Statistical Methods For Mineral Engineers Updated
Where $K$ is the time to 50% recovery and $n$ is the slope (kinetics). Fitting this using non-linear least squares allows engineers to optimize residence time for maximum throughput.
Statistical methods are not confined to the resource estimation phase; they are critical for day-to-day operations and quality management.
Statistical methods for mineral engineers encompass the full spectrum of quantitative techniques that transform raw data into actionable intelligence. These tools allow engineers and geologists to characterise deposit geometry, assess grade variability, quantify uncertainty, optimise processing parameters, and ultimately deliver reliable resource estimates that support multibillion-dollar investment decisions. The following sections provide a comprehensive overview of the core statistical methodologies relevant to modern mineral engineering practice, structured according to the life cycle of a mining project.
Statistical Methods for Mineral Engineers In modern mineral processing and extractive metallurgy, data is abundant but optimization is challenging. Mineral engineers manage highly variable raw materials, complex chemical circuits, and massive throughput requirements. Relying on intuition or simple averages to troubleshoot a flotation circuit or size a grinding mill often leads to expensive inefficiencies. Statistical Methods For Mineral Engineers
Mineral engineers frequently evaluate whether a process change—such as a new frother chemical, an altered mill liner design, or a modified pH target—actually improves performance. Hypothesis testing removes subjectivity from these decisions.
Running 8 experiments ($2^3$) reveals whether the improvement from fine grinding is amplified by high frother. OFAT would never detect this synergy.
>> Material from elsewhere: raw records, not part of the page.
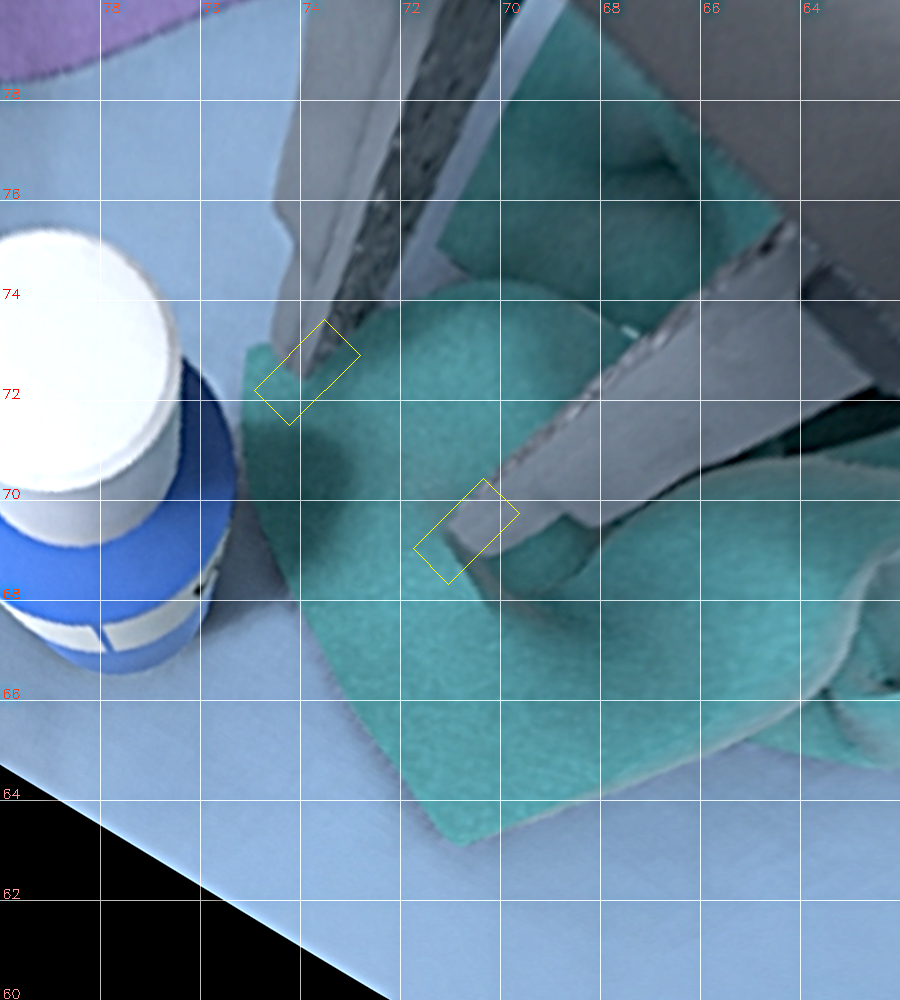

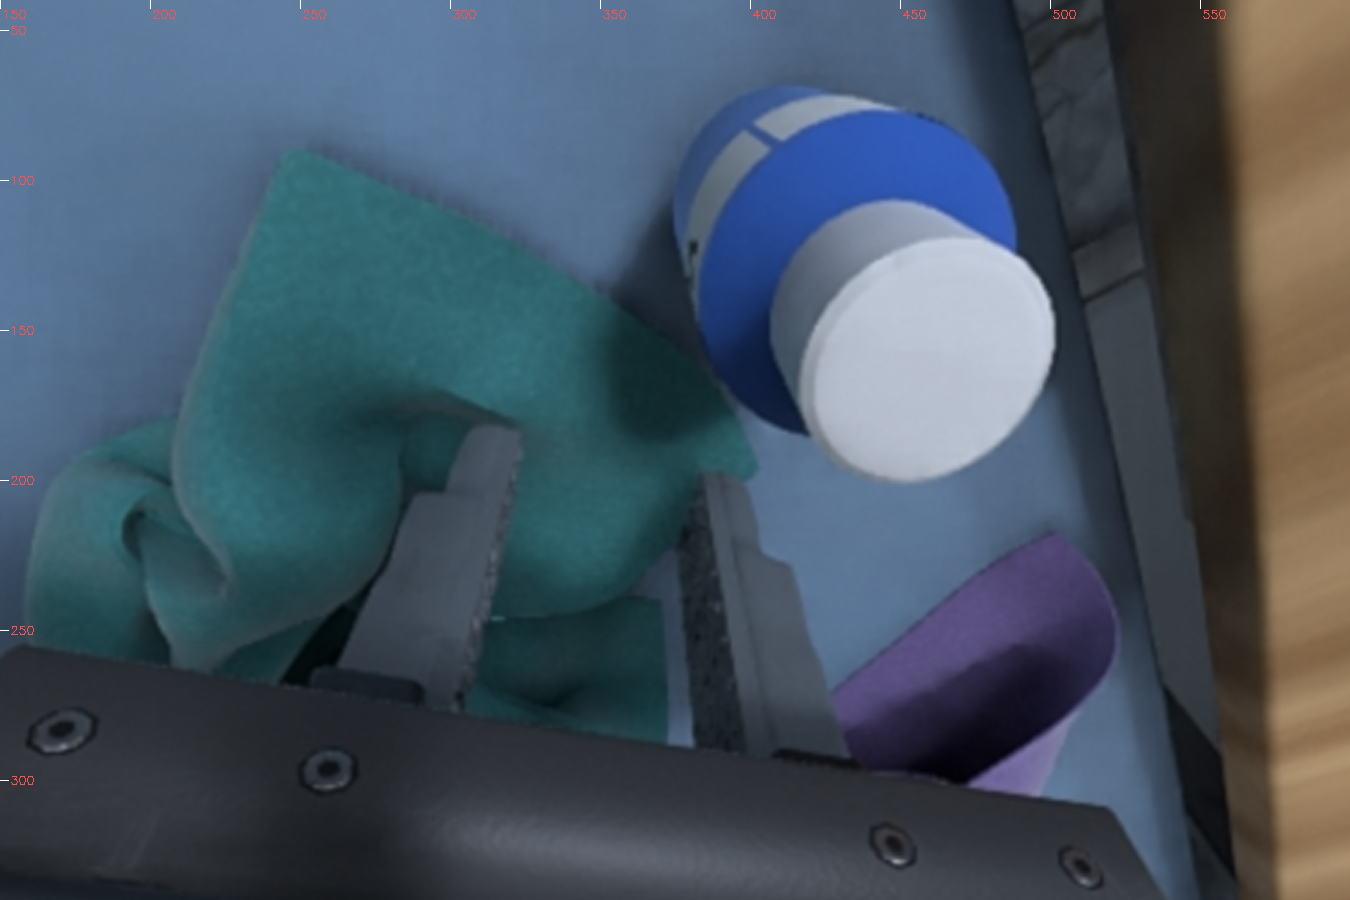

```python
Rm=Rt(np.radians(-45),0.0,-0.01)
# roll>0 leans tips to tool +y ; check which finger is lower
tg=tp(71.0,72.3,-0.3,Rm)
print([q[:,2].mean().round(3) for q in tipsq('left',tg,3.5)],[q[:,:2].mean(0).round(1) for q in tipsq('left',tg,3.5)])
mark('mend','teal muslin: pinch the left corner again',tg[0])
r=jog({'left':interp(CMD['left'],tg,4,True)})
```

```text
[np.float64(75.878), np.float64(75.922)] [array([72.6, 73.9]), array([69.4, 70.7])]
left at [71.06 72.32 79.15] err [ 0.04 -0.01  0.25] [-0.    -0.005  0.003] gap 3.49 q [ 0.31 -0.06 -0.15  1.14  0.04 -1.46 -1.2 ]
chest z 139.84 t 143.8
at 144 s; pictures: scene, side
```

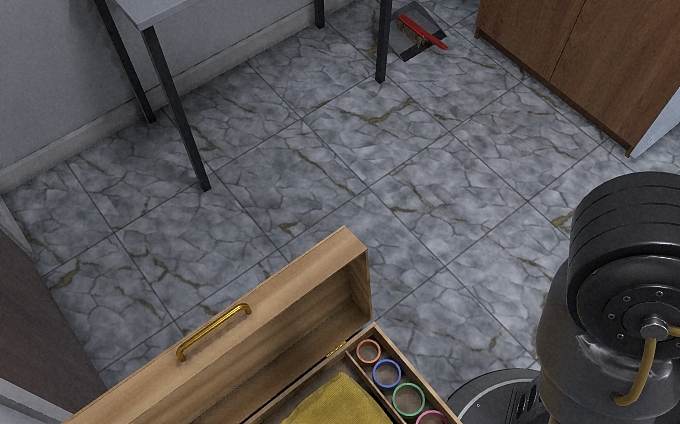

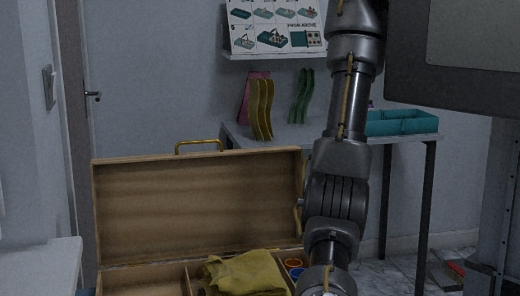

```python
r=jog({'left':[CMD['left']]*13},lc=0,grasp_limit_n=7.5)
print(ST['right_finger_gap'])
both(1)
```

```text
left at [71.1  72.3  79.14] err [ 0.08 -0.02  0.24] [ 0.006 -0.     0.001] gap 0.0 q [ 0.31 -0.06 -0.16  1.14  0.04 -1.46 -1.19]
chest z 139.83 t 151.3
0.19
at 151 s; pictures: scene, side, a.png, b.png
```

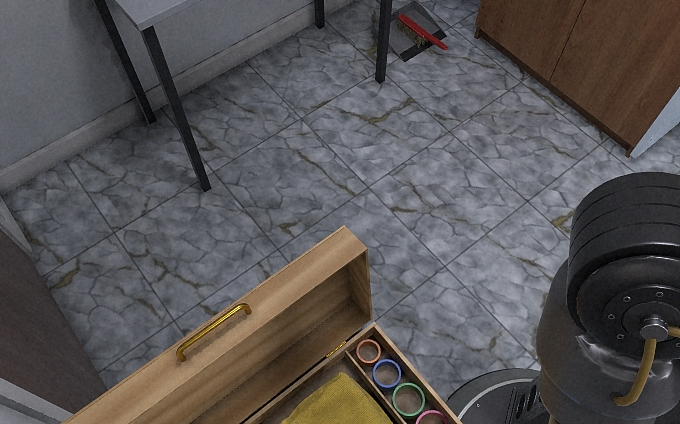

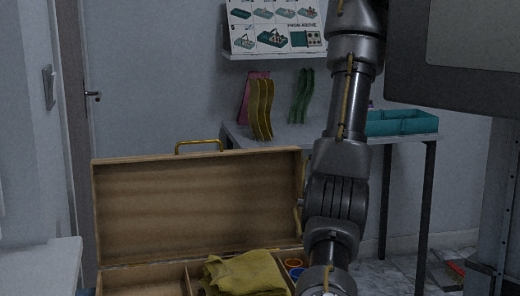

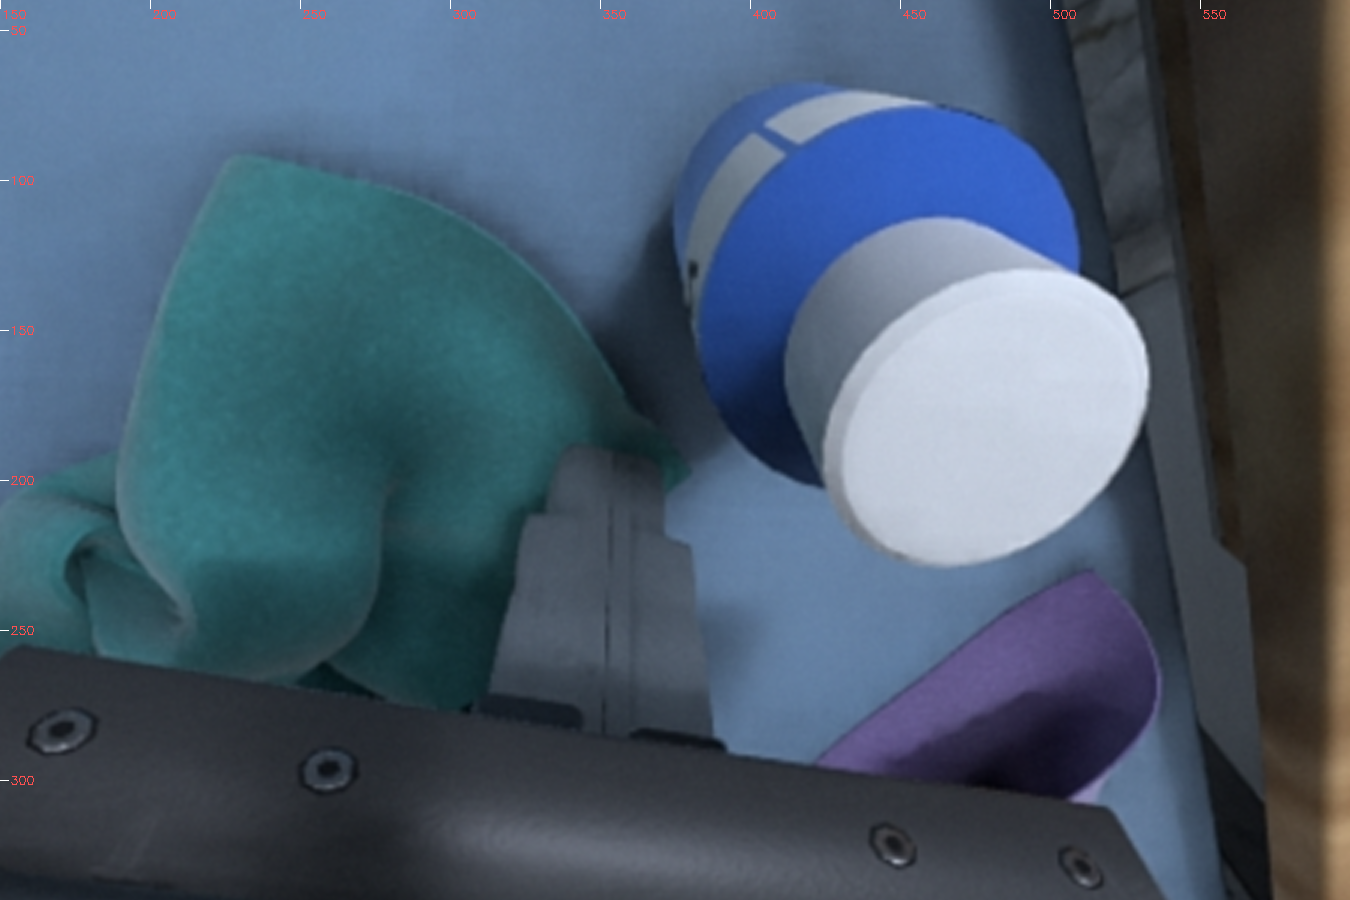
Where $p$ is the probability of recovery (the metal reporting to concentrate). Where $K$ is the time to 50% recovery
Statistical methods are no longer optional tools for the modern mineral engineer; they are fundamental to survival in a low-grade, high-cost mining landscape. By systematically applying descriptive statistics, sampling theory, hypothesis testing, DoE, and data reconciliation, operations can reduce process variance, optimize chemical consumption, maximize metallurgical recovery, and ultimately improve the bottom line of the operation.
The first step involves calculating baseline metrics to summarize the data distribution:
Run a fraction of the full design when testing costs or time are prohibitive, accepting some loss of higher-order interaction data. Optimization and Response Surface Methodology (RSM) Statistical methods for mineral engineers encompass the full
The cornerstone of mineral resource estimation is the . The variogram quantifies spatial continuity.
Once DoE has identified the critical factors, RSM is a collection of mathematical and statistical techniques used to model and optimize the response. In the context of flotation, RSM would create a regression model relating the input factors (e.g., frother dosage, air flow rate) to the output responses (e.g., copper recovery, concentrate grade). The goal is to find the combination of factors that maximizes a desired response, such as economic recovery.
“People will want averages,” Lin said. “But the mean will be dragged by those outliers. If we present that, we’re lying by decimal point.”
is the standard deviation (uncertainty) of the measurement instrument.
Amaya also insisted they look beyond grade. Bulk density varied with lithology. Recovery rates depended on mineral liberation characteristics the assays didn’t capture. She introduced multivariate techniques: principal component analysis to summarize correlated geochemical indicators and co-kriging to incorporate secondary variables where appropriate. For zones with scarce sample density, they used indicator kriging to estimate the probability of crossing critical thresholds rather than trying to estimate a precise mean.